Headlining the event is NYC’s Antony who is presenting a special selection of songs accompanied by Johnsons’ cellist Julia Kent. This is Antony’s first official performance in Toronto.

Also on the bill: projection-artist Daniel Barrow (Winnipeg), The Hidden Cameras (Toronto), performance/sound artist Daniel Olson (Montreal), Toronto performance/sound artist Marla Hlady with The Tristanos (featuring guitar innovator Eric Chenaux), and DJs Luis Jacob and Andrew Zealley (Toronto).

Antony has been turning heads around the globe. His voice has been compared to Nina Simone, Lotte Lenya and Otis Redding. Laurie Anderson says, “When Antony sings it is the most exquisite thing that you will hear in your life.”

The world got a sweet taste of Antony’s exceptional voice last year when he toured with Lou Reed and appeared on Reed’s epic album, The Raven. But in his own right, Antony has been winning over audiences in Europe and the UK. His debut self-titled album, released on David (Current 93) Tibet’s independent imprint, Durtro, launched a tidal wave of critical acclaim. His follow-up EP, I Fell In Love With A Dead Boy, was equally praised. Antony is a featured artist in the Whitney Museum’s 2004 Biennial Exhibition, this April. His forthcoming, second album is I Am A Bird Now.

Olson and Hlady each present special performance pieces developed specially for AM:01. The Hidden Cameras’ Joel Gibb presents a unique, narrative musical experience featuring string ensemble and guitar in collaboration with visual artist Daniel Barrow, creator of the HC’s gorgeous Miracle music video. The evening’s sonic delights are punctuated by DJs luis Jacob (artist, curator, member of the Hidden Cameras and resident DJ at monthly dance event Rhythm Box), and Andrew Zealley (sound artist and feature film composer who brings 4 decades of record collecting to each distinctive mix).

Art Metronome:01 is a fundraiser for Art Metropole, Toronto’s internationally known, non-profit artist run multiples publisher, gallery and on-line store. An event raffle includes opportunities to win one of the following prizes: a numbered edition multiple entitled Nine Lives (1992) by General Idea, deluxe DVD and CD packages from EMI; a Bowie super pack including the remastered Sound & Vision box; deluxe music packages from Outside Music; a Sound Ball multiple by Marla Hlady, and more! Raffle tickets are $5 and may be purchased at Art Metropole or at the event.

Tickets for Art Metronome:01 are $100 (gala), $50, $35 and $25 on sale at the Harbourfront Box Office, (416) 973-4000.

Gala tickets are limited to 24 and include access to a special reception in The Power Plant Contemporary Art Gallery (7 to 8 p.m.), with the performers/artists, the best seats in the house, and a complimentary raffle ticket. Showtime is 8 p.m.

Art Metropole acknowledges the generous sponsorship of The Drake Hotel, The Gladstone Hotel, The Music Gallery, Outside Music and artist Seth Scriver for their support of Art Metronome:01.

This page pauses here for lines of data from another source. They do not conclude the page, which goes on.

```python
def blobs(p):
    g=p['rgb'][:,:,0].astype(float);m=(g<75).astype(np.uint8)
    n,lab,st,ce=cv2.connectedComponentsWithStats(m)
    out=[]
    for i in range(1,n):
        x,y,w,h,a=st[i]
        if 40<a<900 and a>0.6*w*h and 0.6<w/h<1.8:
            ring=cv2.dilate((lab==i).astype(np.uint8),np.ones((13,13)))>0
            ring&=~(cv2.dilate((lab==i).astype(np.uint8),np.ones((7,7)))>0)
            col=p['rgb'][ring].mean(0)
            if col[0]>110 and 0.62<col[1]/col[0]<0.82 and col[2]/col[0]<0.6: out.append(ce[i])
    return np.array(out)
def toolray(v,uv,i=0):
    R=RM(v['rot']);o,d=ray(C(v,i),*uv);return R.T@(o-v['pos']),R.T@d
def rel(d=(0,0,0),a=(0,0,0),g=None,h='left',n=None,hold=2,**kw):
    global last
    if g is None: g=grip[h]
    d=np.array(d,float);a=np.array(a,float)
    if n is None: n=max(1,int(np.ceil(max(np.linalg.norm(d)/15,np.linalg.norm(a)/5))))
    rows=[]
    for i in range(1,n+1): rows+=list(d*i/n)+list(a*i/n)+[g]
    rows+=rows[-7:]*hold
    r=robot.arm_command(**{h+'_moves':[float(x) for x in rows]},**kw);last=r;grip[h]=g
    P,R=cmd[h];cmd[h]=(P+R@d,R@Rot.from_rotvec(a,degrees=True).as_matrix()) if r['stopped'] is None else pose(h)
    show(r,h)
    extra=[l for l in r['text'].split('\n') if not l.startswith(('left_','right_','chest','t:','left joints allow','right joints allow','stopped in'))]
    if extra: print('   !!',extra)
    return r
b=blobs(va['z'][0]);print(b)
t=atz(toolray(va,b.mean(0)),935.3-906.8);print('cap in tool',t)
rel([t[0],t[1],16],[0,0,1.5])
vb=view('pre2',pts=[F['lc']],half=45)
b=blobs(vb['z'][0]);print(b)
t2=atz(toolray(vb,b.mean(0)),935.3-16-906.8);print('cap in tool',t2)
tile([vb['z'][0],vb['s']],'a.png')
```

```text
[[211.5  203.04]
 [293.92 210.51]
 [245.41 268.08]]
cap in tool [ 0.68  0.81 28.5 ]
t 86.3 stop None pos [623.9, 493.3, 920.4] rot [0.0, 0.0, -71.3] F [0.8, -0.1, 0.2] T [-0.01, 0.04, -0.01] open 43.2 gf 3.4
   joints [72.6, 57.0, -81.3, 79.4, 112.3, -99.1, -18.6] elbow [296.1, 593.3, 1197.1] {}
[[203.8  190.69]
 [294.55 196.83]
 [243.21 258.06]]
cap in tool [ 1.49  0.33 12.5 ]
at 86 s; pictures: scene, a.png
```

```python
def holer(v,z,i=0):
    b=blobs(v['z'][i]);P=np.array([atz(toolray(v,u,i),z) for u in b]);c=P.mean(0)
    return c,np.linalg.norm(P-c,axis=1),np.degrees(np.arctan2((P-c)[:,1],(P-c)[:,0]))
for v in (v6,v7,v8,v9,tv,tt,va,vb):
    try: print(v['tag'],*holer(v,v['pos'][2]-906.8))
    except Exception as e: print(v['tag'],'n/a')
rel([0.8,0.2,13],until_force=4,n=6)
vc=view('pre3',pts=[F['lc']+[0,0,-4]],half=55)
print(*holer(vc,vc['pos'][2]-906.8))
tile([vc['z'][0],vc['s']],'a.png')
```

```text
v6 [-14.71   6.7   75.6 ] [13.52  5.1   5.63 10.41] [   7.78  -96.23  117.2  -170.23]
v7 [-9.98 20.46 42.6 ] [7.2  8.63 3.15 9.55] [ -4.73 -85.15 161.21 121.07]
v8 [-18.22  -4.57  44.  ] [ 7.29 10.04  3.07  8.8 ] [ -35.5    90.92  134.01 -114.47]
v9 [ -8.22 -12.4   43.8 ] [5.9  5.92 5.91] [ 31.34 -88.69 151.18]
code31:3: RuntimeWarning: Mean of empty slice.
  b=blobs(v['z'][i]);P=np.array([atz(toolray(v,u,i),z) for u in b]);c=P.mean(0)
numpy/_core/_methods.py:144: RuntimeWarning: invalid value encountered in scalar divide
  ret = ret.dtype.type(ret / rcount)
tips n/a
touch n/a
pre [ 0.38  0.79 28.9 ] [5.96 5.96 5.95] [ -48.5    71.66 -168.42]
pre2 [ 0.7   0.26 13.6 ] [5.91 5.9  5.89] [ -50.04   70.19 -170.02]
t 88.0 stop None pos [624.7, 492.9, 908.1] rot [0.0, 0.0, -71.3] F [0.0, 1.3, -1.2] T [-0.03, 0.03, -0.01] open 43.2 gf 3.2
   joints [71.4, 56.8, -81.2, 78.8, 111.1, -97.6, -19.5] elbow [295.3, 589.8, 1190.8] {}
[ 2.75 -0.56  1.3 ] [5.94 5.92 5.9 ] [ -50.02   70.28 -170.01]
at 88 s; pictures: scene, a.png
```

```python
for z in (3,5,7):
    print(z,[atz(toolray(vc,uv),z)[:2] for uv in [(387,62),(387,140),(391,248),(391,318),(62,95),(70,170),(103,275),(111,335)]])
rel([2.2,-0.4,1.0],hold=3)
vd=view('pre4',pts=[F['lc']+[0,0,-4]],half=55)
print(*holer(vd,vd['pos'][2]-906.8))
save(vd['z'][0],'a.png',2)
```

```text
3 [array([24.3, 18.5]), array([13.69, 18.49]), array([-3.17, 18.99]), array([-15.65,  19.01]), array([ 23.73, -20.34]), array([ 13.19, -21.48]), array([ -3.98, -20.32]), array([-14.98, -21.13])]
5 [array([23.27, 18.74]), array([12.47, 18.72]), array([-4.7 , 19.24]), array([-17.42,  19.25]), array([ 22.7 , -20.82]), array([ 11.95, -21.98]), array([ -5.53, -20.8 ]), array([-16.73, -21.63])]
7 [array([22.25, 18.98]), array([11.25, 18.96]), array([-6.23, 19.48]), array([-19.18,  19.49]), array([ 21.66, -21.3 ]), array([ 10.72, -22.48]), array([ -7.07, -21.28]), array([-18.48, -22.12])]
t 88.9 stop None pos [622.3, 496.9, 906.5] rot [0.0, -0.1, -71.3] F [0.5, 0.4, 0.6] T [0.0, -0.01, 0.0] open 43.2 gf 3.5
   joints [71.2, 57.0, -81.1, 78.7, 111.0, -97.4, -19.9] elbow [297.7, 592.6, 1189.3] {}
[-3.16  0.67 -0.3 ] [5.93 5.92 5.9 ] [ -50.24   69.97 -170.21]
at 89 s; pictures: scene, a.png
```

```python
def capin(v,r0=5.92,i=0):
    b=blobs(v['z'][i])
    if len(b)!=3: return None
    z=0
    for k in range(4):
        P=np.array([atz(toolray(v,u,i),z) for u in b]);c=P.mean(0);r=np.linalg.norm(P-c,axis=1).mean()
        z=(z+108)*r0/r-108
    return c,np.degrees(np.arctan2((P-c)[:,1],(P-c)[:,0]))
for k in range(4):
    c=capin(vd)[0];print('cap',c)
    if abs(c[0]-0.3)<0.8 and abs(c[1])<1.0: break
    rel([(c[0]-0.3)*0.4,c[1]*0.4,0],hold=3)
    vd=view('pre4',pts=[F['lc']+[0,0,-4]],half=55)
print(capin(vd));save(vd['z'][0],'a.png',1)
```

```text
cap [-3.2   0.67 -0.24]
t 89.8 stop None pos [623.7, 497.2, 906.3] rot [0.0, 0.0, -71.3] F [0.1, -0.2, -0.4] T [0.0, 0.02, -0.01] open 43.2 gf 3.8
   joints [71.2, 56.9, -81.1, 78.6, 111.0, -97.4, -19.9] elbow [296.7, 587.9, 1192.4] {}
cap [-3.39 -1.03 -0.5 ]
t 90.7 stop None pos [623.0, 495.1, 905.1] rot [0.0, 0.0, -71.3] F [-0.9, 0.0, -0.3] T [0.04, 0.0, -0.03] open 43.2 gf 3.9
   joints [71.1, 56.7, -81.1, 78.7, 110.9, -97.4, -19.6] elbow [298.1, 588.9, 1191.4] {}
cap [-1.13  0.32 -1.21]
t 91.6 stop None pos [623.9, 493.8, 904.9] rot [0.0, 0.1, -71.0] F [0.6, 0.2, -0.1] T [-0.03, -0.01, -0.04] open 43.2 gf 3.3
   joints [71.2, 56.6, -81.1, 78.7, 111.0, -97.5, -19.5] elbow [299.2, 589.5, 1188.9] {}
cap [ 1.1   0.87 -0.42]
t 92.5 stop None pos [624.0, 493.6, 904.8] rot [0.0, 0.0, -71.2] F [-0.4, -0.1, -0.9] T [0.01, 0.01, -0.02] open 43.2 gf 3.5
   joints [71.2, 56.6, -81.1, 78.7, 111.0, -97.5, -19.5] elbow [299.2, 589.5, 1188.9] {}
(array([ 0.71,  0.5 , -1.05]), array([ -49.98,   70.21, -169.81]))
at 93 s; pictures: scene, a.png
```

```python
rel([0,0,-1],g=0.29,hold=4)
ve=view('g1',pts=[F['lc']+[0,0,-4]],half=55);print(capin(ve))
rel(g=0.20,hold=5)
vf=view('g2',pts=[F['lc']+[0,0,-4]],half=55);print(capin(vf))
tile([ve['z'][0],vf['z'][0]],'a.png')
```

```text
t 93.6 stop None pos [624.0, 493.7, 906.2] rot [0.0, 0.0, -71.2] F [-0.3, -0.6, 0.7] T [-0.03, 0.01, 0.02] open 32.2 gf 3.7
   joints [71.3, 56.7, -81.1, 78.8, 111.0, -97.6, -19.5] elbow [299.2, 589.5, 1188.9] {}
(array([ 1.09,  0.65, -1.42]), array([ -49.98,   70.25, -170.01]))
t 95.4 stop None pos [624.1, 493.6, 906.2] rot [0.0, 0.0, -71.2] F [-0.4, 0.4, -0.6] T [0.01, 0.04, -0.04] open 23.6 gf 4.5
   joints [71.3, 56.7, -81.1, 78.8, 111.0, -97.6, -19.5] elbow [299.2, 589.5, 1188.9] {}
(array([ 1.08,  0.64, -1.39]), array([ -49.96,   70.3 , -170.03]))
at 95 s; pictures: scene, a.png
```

h1.An Intimate Account of Art Metronome by Luis Jacob

I was so pleased with Art Metronome last Saturday. It took me quite a long time to come down from the experience! For the sake of our friends who couldn’t make it, I’ll recount the evening in detail to give some impression of how it unfolded.

The gala reception made for a beautiful-looking impression when first walking in. An area of the Power Plant clerestory was cordoned off and decorated with yellow balloons and yellow tablecloths, where guests could mingle with the performers. Andy Paterson (with fish necktie!) and Bill Burns were tending the bar, and volunteers were serving Enoch Gray’s delicious hors d’oeuvres and two-tone AM monogram cookies. And every one of our gala guests received a little programme booklet signed by all of the performing artists — a real treasure!

The programme booklets themselves were little artworks, designed by Seth Scriver in the manner of a musical scorebook. These were handed out to audience members as they walked in the theatre, where they milled around to the sounds of Andrew & yours truly!

The first performer was Marla Hlady and the Tristanos, who were arranged onstage behind a set of six mysterious metallic orbs on microphone stands. The orbs would light up and emit little enigmatic sounds, while the band similarly would play quiet acoustic sounds to accompany the harmonized singing of Eric Cheneaux and Janet MacPherson. I loved the way this group started the evening off in a very delicate and beautiful way.

Then the Hidden Cameras took the stage, with Joel on piano and a string quartet, while Daniel Barrow was set up in a balcony with his projector (and his assistant, Paige!). Daniel began speaking on a mic while projecting on the large screen suspended over the stage, telling a happy-sad story about longing and alienation and curiosity and desire…. backed up by the band playing an instrumental song. Daniel continued his inspired projections (which were truly marvelous) while the band played its music. All the performers managed to blend incredible beauty with the icky-scary-luvly sexiness of Joel’s lyrics and Daniel’s gloryhole and jerkoff drawings. The audience indicated by their applause how clearly impressed they were!

We took an intermission break (again to Andrew’s and my music) while folks got drinks at the bar, checked out our AM merch table and the raffle prize table, and purchased raffle tickets (sold out!). Once back inside, we announced the raffle winners (I wanted one of Marla’s orbs!)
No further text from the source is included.